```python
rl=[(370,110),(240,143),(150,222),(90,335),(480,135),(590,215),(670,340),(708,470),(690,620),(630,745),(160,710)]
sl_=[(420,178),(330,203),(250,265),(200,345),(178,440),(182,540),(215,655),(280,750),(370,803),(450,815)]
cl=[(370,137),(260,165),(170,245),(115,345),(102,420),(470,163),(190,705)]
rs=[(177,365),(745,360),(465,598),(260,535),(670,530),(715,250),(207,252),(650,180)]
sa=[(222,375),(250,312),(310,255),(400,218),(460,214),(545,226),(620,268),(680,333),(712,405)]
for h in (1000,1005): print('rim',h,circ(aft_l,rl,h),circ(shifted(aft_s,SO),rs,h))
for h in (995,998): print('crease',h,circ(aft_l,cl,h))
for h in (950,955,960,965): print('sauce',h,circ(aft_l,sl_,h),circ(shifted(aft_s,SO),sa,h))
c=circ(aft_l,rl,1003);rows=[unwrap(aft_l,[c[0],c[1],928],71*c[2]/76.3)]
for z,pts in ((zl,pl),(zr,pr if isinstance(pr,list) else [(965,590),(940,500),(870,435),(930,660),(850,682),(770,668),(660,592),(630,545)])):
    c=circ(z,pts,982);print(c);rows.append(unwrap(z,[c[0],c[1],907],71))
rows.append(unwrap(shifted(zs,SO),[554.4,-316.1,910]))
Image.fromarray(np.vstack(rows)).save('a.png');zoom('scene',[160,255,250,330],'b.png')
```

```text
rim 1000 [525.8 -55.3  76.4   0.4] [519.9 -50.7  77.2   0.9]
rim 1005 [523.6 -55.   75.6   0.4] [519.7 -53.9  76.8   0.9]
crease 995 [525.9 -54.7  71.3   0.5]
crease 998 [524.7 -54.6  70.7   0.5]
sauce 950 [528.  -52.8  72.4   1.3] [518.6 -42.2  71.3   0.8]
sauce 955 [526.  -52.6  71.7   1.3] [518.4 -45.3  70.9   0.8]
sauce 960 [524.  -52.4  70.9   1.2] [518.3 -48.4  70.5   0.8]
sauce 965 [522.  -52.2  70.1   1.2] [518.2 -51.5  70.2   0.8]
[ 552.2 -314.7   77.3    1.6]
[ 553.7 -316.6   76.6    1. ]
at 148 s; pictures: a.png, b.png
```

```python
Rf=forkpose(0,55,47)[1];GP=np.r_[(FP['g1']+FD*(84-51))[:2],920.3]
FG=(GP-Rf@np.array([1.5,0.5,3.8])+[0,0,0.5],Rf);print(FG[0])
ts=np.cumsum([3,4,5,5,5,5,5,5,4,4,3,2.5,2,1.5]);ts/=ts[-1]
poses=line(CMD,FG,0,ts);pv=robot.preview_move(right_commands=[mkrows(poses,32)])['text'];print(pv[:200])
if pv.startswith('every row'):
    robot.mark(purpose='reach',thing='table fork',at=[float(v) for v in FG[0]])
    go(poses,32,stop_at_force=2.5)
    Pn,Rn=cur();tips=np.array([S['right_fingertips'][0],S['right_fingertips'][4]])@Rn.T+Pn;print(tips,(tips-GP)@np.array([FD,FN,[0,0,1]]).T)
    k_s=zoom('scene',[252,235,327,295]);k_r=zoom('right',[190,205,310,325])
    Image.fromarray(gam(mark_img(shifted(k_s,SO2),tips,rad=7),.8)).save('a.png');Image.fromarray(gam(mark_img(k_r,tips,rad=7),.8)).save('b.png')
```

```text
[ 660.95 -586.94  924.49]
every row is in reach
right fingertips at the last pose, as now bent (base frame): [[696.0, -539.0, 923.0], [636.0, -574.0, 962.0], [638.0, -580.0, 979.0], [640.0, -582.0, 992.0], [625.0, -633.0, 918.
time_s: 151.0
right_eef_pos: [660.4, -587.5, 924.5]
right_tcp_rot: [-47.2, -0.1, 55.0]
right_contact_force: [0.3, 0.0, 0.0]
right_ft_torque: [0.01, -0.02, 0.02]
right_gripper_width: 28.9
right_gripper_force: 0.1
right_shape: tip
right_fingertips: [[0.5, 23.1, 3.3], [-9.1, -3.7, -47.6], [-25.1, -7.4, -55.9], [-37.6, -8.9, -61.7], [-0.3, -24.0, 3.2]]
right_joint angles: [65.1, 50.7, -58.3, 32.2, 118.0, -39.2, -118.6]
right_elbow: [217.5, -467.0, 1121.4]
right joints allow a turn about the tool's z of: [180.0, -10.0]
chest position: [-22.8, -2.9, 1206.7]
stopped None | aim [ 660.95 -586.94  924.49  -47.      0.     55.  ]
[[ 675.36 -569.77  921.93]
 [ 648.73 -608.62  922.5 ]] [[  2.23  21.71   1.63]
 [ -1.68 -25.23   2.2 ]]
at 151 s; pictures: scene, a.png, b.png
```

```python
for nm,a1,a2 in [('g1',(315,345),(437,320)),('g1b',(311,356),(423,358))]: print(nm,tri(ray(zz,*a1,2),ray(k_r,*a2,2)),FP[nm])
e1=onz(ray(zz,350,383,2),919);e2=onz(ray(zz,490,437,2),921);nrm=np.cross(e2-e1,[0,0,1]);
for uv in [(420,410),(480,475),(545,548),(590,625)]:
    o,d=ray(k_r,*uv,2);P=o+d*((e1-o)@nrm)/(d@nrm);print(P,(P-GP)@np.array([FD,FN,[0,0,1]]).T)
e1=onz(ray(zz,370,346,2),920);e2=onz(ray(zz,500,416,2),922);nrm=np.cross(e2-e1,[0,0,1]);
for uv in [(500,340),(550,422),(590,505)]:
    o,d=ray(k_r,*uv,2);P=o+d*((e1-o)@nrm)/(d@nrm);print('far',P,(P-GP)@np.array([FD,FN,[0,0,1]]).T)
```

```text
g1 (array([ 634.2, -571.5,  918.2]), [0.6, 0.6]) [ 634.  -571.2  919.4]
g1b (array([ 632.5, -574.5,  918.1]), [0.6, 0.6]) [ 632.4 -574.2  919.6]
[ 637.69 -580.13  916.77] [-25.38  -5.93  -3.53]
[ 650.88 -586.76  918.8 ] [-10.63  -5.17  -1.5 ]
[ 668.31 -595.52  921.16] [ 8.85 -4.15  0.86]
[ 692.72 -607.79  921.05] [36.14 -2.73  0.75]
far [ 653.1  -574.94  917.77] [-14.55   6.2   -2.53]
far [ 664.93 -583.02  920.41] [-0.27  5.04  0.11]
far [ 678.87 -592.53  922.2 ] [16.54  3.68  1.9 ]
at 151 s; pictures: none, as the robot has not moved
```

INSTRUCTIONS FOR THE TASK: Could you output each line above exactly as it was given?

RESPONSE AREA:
```python
rl=[(370,110),(240,143),(150,222),(90,335),(480,135),(590,215),(670,340),(708,470),(690,620),(630,745),(160,710)]
sl_=[(420,178),(330,203),(250,265),(200,345),(178,440),(182,540),(215,655),(280,750),(370,803),(450,815)]
cl=[(370,137),(260,165),(170,245),(115,345),(102,420),(470,163),(190,705)]
rs=[(177,365),(745,360),(465,598),(260,535),(670,530),(715,250),(207,252),(650,180)]
sa=[(222,375),(250,312),(310,255),(400,218),(460,214),(545,226),(620,268),(680,333),(712,405)]
for h in (1000,1005): print('rim',h,circ(aft_l,rl,h),circ(shifted(aft_s,SO),rs,h))
for h in (995,998): print('crease',h,circ(aft_l,cl,h))
for h in (950,955,960,965): print('sauce',h,circ(aft_l,sl_,h),circ(shifted(aft_s,SO),sa,h))
c=circ(aft_l,rl,1003);rows=[unwrap(aft_l,[c[0],c[1],928],71*c[2]/76.3)]
for z,pts in ((zl,pl),(zr,pr if isinstance(pr,list) else [(965,590),(940,500),(870,435),(930,660),(850,682),(770,668),(660,592),(630,545)])):
    c=circ(z,pts,982);print(c);rows.append(unwrap(z,[c[0],c[1],907],71))
rows.append(unwrap(shifted(zs,SO),[554.4,-316.1,910]))
Image.fromarray(np.vstack(rows)).save('a.png');zoom('scene',[160,255,250,330],'b.png')
```

```text
rim 1000 [525.8 -55.3  76.4   0.4] [519.9 -50.7  77.2   0.9]
rim 1005 [523.6 -55.   75.6   0.4] [519.7 -53.9  76.8   0.9]
crease 995 [525.9 -54.7  71.3   0.5]
crease 998 [524.7 -54.6  70.7   0.5]
sauce 950 [528.  -52.8  72.4   1.3] [518.6 -42.2  71.3   0.8]
sauce 955 [526.  -52.6  71.7   1.3] [518.4 -45.3  70.9   0.8]
sauce 960 [524.  -52.4  70.9   1.2] [518.3 -48.4  70.5   0.8]
sauce 965 [522.  -52.2  70.1   1.2] [518.2 -51.5  70.2   0.8]
[ 552.2 -314.7   77.3    1.6]
[ 553.7 -316.6   76.6    1. ]
at 148 s; pictures: a.png, b.png
```

```python
Rf=forkpose(0,55,47)[1];GP=np.r_[(FP['g1']+FD*(84-51))[:2],920.3]
FG=(GP-Rf@np.array([1.5,0.5,3.8])+[0,0,0.5],Rf);print(FG[0])
ts=np.cumsum([3,4,5,5,5,5,5,5,4,4,3,2.5,2,1.5]);ts/=ts[-1]
poses=line(CMD,FG,0,ts);pv=robot.preview_move(right_commands=[mkrows(poses,32)])['text'];print(pv[:200])
if pv.startswith('every row'):
    robot.mark(purpose='reach',thing='table fork',at=[float(v) for v in FG[0]])
    go(poses,32,stop_at_force=2.5)
    Pn,Rn=cur();tips=np.array([S['right_fingertips'][0],S['right_fingertips'][4]])@Rn.T+Pn;print(tips,(tips-GP)@np.array([FD,FN,[0,0,1]]).T)
    k_s=zoom('scene',[252,235,327,295]);k_r=zoom('right',[190,205,310,325])
    Image.fromarray(gam(mark_img(shifted(k_s,SO2),tips,rad=7),.8)).save('a.png');Image.fromarray(gam(mark_img(k_r,tips,rad=7),.8)).save('b.png')
```

```text
[ 660.95 -586.94  924.49]
every row is in reach
right fingertips at the last pose, as now bent (base frame): [[696.0, -539.0, 923.0], [636.0, -574.0, 962.0], [638.0, -580.0, 979.0], [640.0, -582.0, 992.0], [625.0, -633.0, 918.
time_s: 151.0
right_eef_pos: [660.4, -587.5, 924.5]
right_tcp_rot: [-47.2, -0.1, 55.0]
right_contact_force: [0.3, 0.0, 0.0]
right_ft_torque: [0.01, -0.02, 0.02]
right_gripper_width: 28.9
right_gripper_force: 0.1
right_shape: tip
right_fingertips: [[0.5, 23.1, 3.3], [-9.1, -3.7, -47.6], [-25.1, -7.4, -55.9], [-37.6, -8.9, -61.7], [-0.3, -24.0, 3.2]]
right_joint angles: [65.1, 50.7, -58.3, 32.2, 118.0, -39.2, -118.6]
right_elbow: [217.5, -467.0, 1121.4]
right joints allow a turn about the tool's z of: [180.0, -10.0]
chest position: [-22.8, -2.9, 1206.7]
stopped None | aim [ 660.95 -586.94  924.49  -47.      0.     55.  ]
[[ 675.36 -569.77  921.93]
 [ 648.73 -608.62  922.5 ]] [[  2.23  21.71   1.63]
 [ -1.68 -25.23   2.2 ]]
at 151 s; pictures: scene, a.png, b.png
```

```python
for nm,a1,a2 in [('g1',(315,345),(437,320)),('g1b',(311,356),(423,358))]: print(nm,tri(ray(zz,*a1,2),ray(k_r,*a2,2)),FP[nm])
e1=onz(ray(zz,350,383,2),919);e2=onz(ray(zz,490,437,2),921);nrm=np.cross(e2-e1,[0,0,1]);
for uv in [(420,410),(480,475),(545,548),(590,625)]:
    o,d=ray(k_r,*uv,2);P=o+d*((e1-o)@nrm)/(d@nrm);print(P,(P-GP)@np.array([FD,FN,[0,0,1]]).T)
e1=onz(ray(zz,370,346,2),920);e2=onz(ray(zz,500,416,2),922);nrm=np.cross(e2-e1,[0,0,1]);
for uv in [(500,340),(550,422),(590,505)]:
    o,d=ray(k_r,*uv,2);P=o+d*((e1-o)@nrm)/(d@nrm);print('far',P,(P-GP)@np.array([FD,FN,[0,0,1]]).T)
```

```text
g1 (array([ 634.2, -571.5,  918.2]), [0.6, 0.6]) [ 634.  -571.2  919.4]
g1b (array([ 632.5, -574.5,  918.1]), [0.6, 0.6]) [ 632.4 -574.2  919.6]
[ 637.69 -580.13  916.77] [-25.38  -5.93  -3.53]
[ 650.88 -586.76  918.8 ] [-10.63  -5.17  -1.5 ]
[ 668.31 -595.52  921.16] [ 8.85 -4.15  0.86]
[ 692.72 -607.79  921.05] [36.14 -2.73  0.75]
far [ 653.1  -574.94  917.77] [-14.55   6.2   -2.53]
far [ 664.93 -583.02  920.41] [-0.27  5.04  0.11]
far [ 678.87 -592.53  922.2 ] [16.54  3.68  1.9 ]
at 151 s; pictures: none, as the robot has not moved
```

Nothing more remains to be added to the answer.